Zur silbernen Hochzeit 1846.

1. Widmung.

Dir schenk' ich, was du mir geschenkt;
Was ich dir schenkte, schenk' ich wieder:
Mein Herz wird jung, so oft es denkt
Der dir gesung'nen Jugendlieder.

Wir alterten, sie blieben jung
Und werden jung auf ewig bleiben:
Erfreue dich der Huldigung,
Daß sie von dir, von dir sich schreiben.

Merk' auf ihr schmeichelndes Getön,
Blick' in den Spiegel dieser Lieder;
Du siehst dich ewig jung und schön
Und schlägst beschämt die Augen nieder.

 

2. Am 26. December.

So sind gegangen dir und mir
Nun fünf und zwanzig Jahr' in's Land,
Seit unser Liebesfrühling hier
In seiner vollen Blüthe stand!

In seiner vollen Blüthe stand!
Und steht er nicht in voller noch?
O sieh', gereiht an uns'rer Hand,
Die blüh'nden Söhn' und Töchter doch!

Wie ist Natur erfinderisch,
Nie um Ersatz umsonst bemüht!
Auf diesen Wangen blühet frisch,
Was auf den unsern abgeblüht.

Da blühet dir, da blühet mir
Der allerschönste Hochzeitkranz;
Gabst du ihn mir?

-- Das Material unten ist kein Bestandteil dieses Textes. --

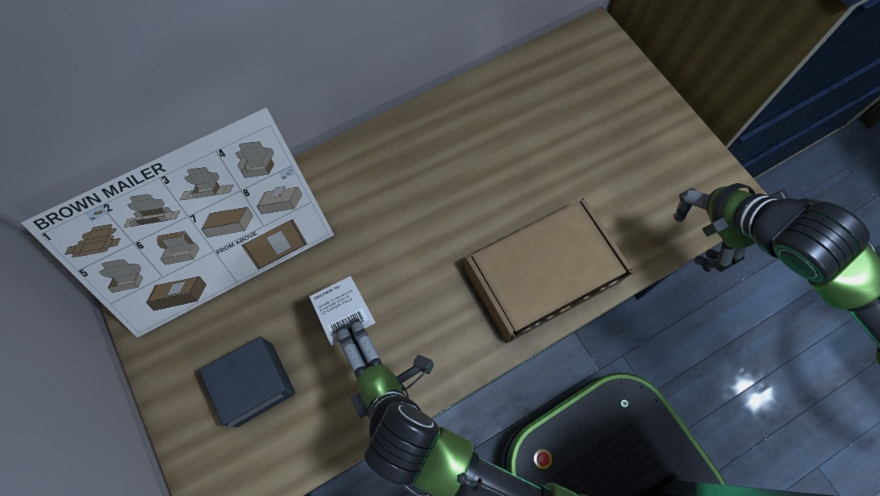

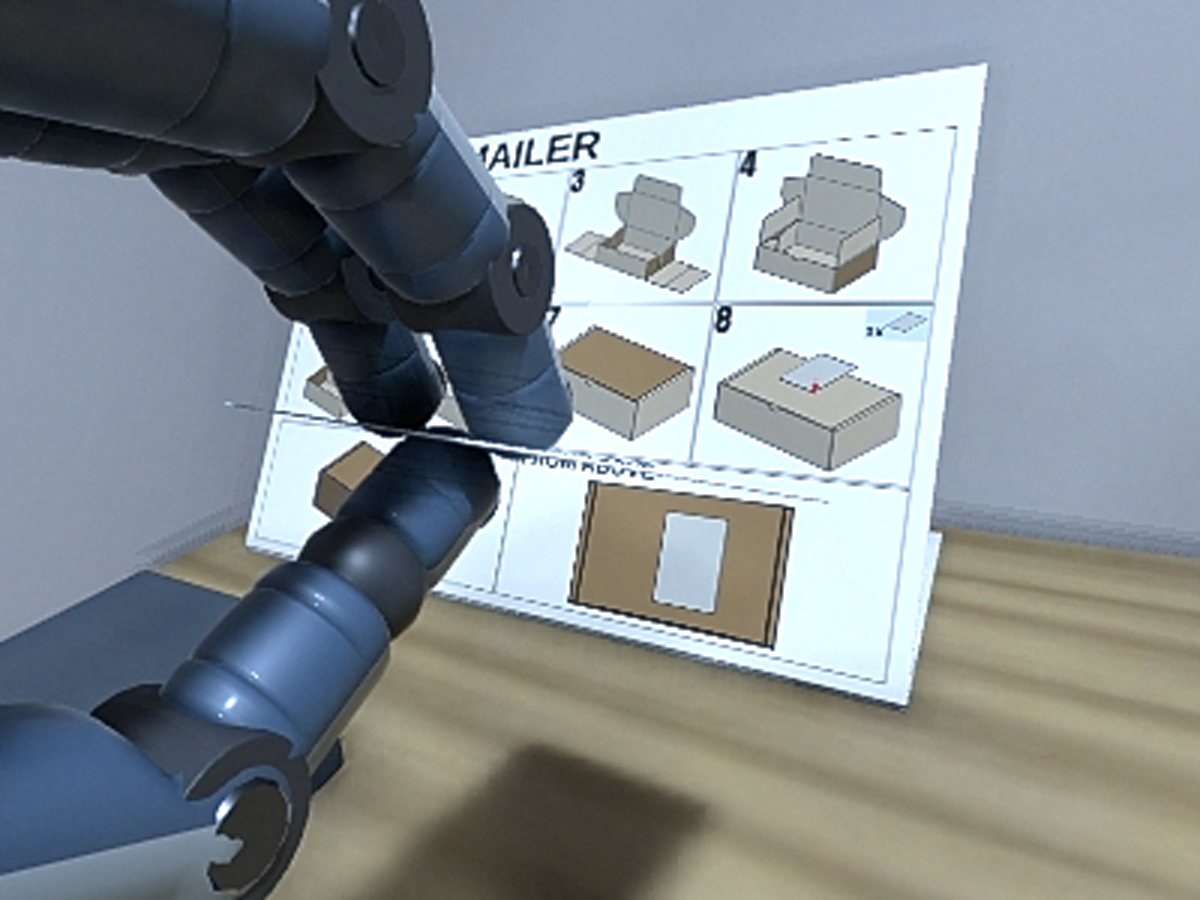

Gab ich ihn dir?
Gott gab uns diesen Frühlingsglanz.

Ein Frühlingsglanz und Frühlingsduft,
Der unserm Herbst und Winter bleibt
Und der noch spät auf uns'rer Gruft,
So Gott will, neue Blüthen treibt.

Die Hoffnung ist ein Blüthentraum,
Der Wunsch ein unzufriednes Kind,
Will pflücken jede Blüth' am Baum,
Doch manche Blüth' entführt der Wind.

Doch was auch hat ein Wind entführt,
Und was auch hat ein Sturm geraubt,
Des Lebens Kern blieb unberührt,
Der Liebe Kranz ist unentlaubt.

Bist du zufrieden, wie ich bin,
Und schreckt dich nicht mein graues Haar,
So nehmen wir uns immerhin
Auf neue fünf und zwanzig Jahr'.

Doch wenn ich an den letzten Gang
Soll morgen schon, so denk' ich heut',
Daß fünf und zwanzig Jahre lang
Mein Liebesfrühling mich erfreut.

Ich dank' es Gott und dank' es dir
Und leb' und sterb' in diesem Dank,
Daß, was von Lebenswonne hier
Mir ward, an deinem Mund ich trank.

Und jeden Liebesfrühlingsklang
Fass' ich zusammen in den Laut,
Der meinem Innersten entsprang.
Ich küsse dich als meine Braut.

Wie ich mit Nachtigallensang
Dich einst gegrüßt als Rosenbraut,
Mit diesem Silberschwanenklang
Grüß' ich dich neu als Silberbraut.

 

3. Am 27. December.

Hätt' ich heut' vor fünf und zwanzig Jahren
So viel Grau gehabt in meinen Haaren,
Nicht genommen hätt'st du mich, ich wette;
Und wenn Rosen damals auf der Wange
Du nicht hättest mehr gehabt, ich bange,
Ob ich selber dich genommen hätte.

Dennoch ist es glücklich so gekommen,
Und nicht reut mich's, daß ich dich genommen,
Und am Ende darf dich's auch nicht reuen.
Danken wir's den Lockungen der Rosen
Und der Locken, ohn' uns zu erbosen,
Daß sie Winterreife jetzt bestreuen.

O Natur, Allmutter deiner Kinder,
Weise lockest du durch solchen Flinder
Zweie, die du für einander freiest,
Die, wenn fein sie miteinander wallen,
Merken, wenn die äußern Flitter fallen,
Daß du sie für Höh'res, Inn'res weihest.